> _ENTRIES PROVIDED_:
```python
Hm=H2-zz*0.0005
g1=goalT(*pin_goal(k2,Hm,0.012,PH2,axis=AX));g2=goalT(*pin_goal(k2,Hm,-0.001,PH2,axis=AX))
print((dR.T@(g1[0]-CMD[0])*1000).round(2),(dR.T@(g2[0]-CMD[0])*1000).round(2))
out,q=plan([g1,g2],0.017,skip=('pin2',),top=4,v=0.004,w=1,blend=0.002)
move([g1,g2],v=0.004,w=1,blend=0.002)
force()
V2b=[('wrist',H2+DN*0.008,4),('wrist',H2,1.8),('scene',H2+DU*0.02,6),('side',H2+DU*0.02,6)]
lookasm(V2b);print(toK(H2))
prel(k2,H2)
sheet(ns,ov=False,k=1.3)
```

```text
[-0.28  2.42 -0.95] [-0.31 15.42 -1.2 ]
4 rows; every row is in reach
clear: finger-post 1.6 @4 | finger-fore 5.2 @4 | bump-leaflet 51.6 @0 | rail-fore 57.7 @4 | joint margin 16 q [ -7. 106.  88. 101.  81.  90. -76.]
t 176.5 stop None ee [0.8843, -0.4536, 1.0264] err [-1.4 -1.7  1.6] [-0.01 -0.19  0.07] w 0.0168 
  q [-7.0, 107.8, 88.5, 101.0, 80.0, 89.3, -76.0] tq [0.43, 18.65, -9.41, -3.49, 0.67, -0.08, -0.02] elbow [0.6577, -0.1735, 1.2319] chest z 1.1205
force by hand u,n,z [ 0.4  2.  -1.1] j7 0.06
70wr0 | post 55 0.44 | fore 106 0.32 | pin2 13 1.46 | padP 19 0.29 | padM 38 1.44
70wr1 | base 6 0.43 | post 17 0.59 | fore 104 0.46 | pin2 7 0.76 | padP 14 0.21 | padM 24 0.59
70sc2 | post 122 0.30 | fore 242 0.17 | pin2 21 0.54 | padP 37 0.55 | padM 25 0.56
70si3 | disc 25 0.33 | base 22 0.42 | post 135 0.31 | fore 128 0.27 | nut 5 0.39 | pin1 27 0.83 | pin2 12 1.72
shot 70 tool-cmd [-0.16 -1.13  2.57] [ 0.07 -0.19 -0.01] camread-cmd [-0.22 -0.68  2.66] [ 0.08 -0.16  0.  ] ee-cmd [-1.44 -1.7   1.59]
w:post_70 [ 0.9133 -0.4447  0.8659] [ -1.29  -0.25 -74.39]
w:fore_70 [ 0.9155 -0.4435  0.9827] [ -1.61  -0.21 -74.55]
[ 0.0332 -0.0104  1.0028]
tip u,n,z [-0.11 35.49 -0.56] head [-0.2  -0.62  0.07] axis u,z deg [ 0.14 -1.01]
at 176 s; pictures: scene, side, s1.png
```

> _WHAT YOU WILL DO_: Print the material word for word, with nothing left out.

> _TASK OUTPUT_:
```python
Hm=H2-zz*0.0005
g1=goalT(*pin_goal(k2,Hm,0.012,PH2,axis=AX));g2=goalT(*pin_goal(k2,Hm,-0.001,PH2,axis=AX))
print((dR.T@(g1[0]-CMD[0])*1000).round(2),(dR.T@(g2[0]-CMD[0])*1000).round(2))
out,q=plan([g1,g2],0.017,skip=('pin2',),top=4,v=0.004,w=1,blend=0.002)
move([g1,g2],v=0.004,w=1,blend=0.002)
force()
V2b=[('wrist',H2+DN*0.008,4),('wrist',H2,1.8),('scene',H2+DU*0.02,6),('side',H2+DU*0.02,6)]
lookasm(V2b);print(toK(H2))
prel(k2,H2)
sheet(ns,ov=False,k=1.3)
```

```text
[-0.28  2.42 -0.95] [-0.31 15.42 -1.2 ]
4 rows; every row is in reach
clear: finger-post 1.6 @4 | finger-fore 5.2 @4 | bump-leaflet 51.6 @0 | rail-fore 57.7 @4 | joint margin 16 q [ -7. 106.  88. 101.  81.  90. -76.]
t 176.5 stop None ee [0.8843, -0.4536, 1.0264] err [-1.4 -1.7  1.6] [-0.01 -0.19  0.07] w 0.0168 
  q [-7.0, 107.8, 88.5, 101.0, 80.0, 89.3, -76.0] tq [0.43, 18.65, -9.41, -3.49, 0.67, -0.08, -0.02] elbow [0.6577, -0.1735, 1.2319] chest z 1.1205
force by hand u,n,z [ 0.4  2.  -1.1] j7 0.06
70wr0 | post 55 0.44 | fore 106 0.32 | pin2 13 1.46 | padP 19 0.29 | padM 38 1.44
70wr1 | base 6 0.43 | post 17 0.59 | fore 104 0.46 | pin2 7 0.76 | padP 14 0.21 | padM 24 0.59
70sc2 | post 122 0.30 | fore 242 0.17 | pin2 21 0.54 | padP 37 0.55 | padM 25 0.56
70si3 | disc 25 0.33 | base 22 0.42 | post 135 0.31 | fore 128 0.27 | nut 5 0.39 | pin1 27 0.83 | pin2 12 1.72
shot 70 tool-cmd [-0.16 -1.13  2.57] [ 0.07 -0.19 -0.01] camread-cmd [-0.22 -0.68  2.66] [ 0.08 -0.16  0.  ] ee-cmd [-1.44 -1.7   1.59]
w:post_70 [ 0.9133 -0.4447  0.8659] [ -1.29  -0.25 -74.39]
w:fore_70 [ 0.9155 -0.4435  0.9827] [ -1.61  -0.21 -74.55]
[ 0.0332 -0.0104  1.0028]
tip u,n,z [-0.11 35.49 -0.56] head [-0.2  -0.62  0.07] axis u,z deg [ 0.14 -1.01]
at 176 s; pictures: scene, side, s1.png
```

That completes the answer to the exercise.